Nach Lauterbach-Inventur
Drohender Impfstoff-Mangel: Ärztepräsident fassungslos - Kritik an Spahn

15.12.2021 | Stand 21.09.2023, 22:02 Uhr

−Symbolbild: Friso Gentsch/dpa

Der Präsident der Bundesärztekammer, Klaus Reinhardt, hat sich fassungslos über den absehbaren Mangel an Corona-Impfstoff für gezeigt. Bundesarbeitsminister Hubertus Heil (SPD) übt deutliche Kritik an Ex-Bundesgesundheitsminister Jens Spahn (CDU).



"Wenn man das hört, bleibt einem der Mund offen stehen", sagte Reinhardt am Mittwoch im Deutschlandfunk. Es sei völlig unvorstellbar, dass die Logistik in einem Land wie Deutschland nicht funktioniere. "Ich bin etwas sprachlos angesichts der Nachricht."

Inventur deckte Mangel auf

Bundesgesundheitsminister Karl Lauterbach (SPD) hatte am Dienstag mitgeteilt, dass eine Inventur einen Mangel an Corona-Impfstoff für das erste Quartal 2022 ergeben habe. Reinhardt erklärte, nach einer Sichtung der Bestände und der Bestelldaten sei offensichtlich erkannt worden, dass der Impfstoff in den ersten Monaten des nächsten Jahres knapp werde, wenn man die Auffrischungsimpfungen plangemäß fortsetzen wolle.

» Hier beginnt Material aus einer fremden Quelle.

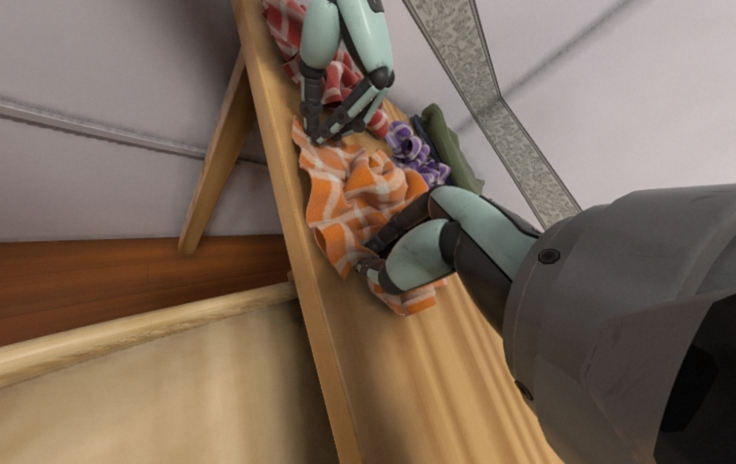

Reinhardt räumte ein, dass sich die Empfehlungen zu den Impfabständen zuletzt mehrfach verkürzt hätten, sodass mehr Impfstoff in kürzerer Zeit gebraucht werde. Trotzdem sei es völlig unverständlich, dass man nach so vielen Monaten der Pandemie nicht in der Lage gewesen sei, genügend Impfstoff auf Halde zu legen. Man könne sich eigentlich nicht vorstellen, dass der frühere Bundesgesundheitsminister Jens Spahn (CDU) davon nichts gewusst habe. Spahn hatte allerdings bereits angekündigt, mit Biontech/Pfizer in Verhandlungen über eine Vergrößerung der Liefermenge zu sein.

Heil: Mangel an Corona-Impfstoff "schwer irritierend"

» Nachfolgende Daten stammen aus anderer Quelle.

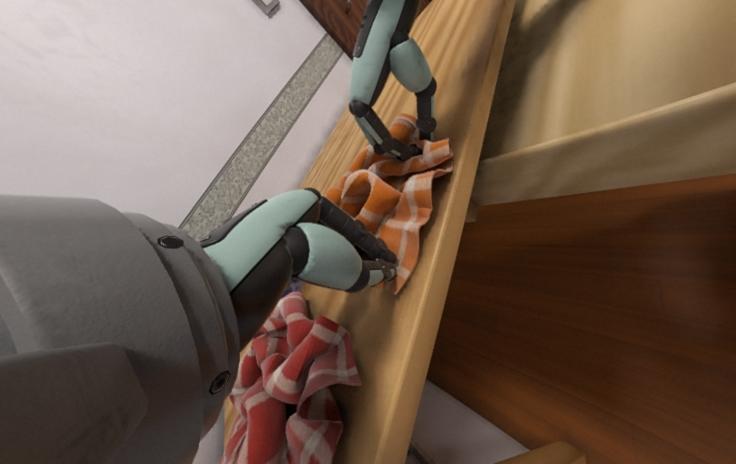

Bundesarbeitsminister Hubertus Heil (SPD) übte deutliche Kritik an der Beschaffung von Corona-Impfstoff unter dem früheren Gesundheitsminister Spahn . Die Nachricht des neuen Ressortchefs Lauterbach, dass für das nächste Jahr zu wenig Impfstoff zur Verfügung stehe, sei "schwer irritierend", sagte Heil am Mittwoch im ZDF-"Morgenmagazin". Da habe die Vorgängeradministration im Bundesgesundheitsministerium offensichtlich "nicht klar Schiff gemacht". Das müsse nun die neue Bundesregierung leisten.

"Wir sind jetzt mit allen Kanälen, mit allen Mitteln dran, genug Impfstoff zu beschaffen", versicherte Heil. "Das müssen wir gemeinsam versuchen, in den Griff zu bekommen." Das mache Lauterbach als Minister nicht nur kommunikativ, sondern auch organisatorisch viel besser. Er verwies darauf, dass die neue Regierung einen Krisenstab zur Organisation der Impfkampagne und ein Expertengremium zur Beratung eingesetzt habe. "Da sind jetzt endlich Strukturen geschaffen worden, damit wir Deutschland sicher durch diesen schwierigen Winter, durch die vierte Welle bringen."

Der Vorsitzende der Kassenärztlichen Bundesvereinigung, Andreas Gassen, sprach von einem fatalen Signal an alle, die mit vollem Einsatz die Pandemie bekämpften. "Wir haben in Deutschland gerade Rekord-Tempo beim Impfen in den Praxen erreicht, da kommt diese Nachricht", sagte Gassen "Bild" (Mittwoch). "Es ist niemandem zu erklären, dass im Land der Impfstoffentwicklung zu wenig Impfstoff gekauft wurde."

Ärztepräsident: Wegfall von Testpflicht bei Geboosterten "Fehlentscheidung"

Als "Fehlentscheidung" bezeichnete der Ärztepräsident Reinhardt den Beschluss der Gesundheitsminister, Menschen mit einer Auffrischungsimpfung die Testpflicht zu erlassen. Dies sei auch wegen der Ausbreitung der Omikron-Variante falsch. Außerdem gebe es Impfdurchbrüche auch bei Menschen mit drei Impfungen. Diese zeigten aber oft gar keine Symptome. Wenn man Infektionsketten unterbrechen wolle, sei ein Verzicht auf Tests bei dieser Gruppe keine gute Idee. Außerdem könne er nicht erkennen, dass die Testkapazitäten schon ausgereizt seien.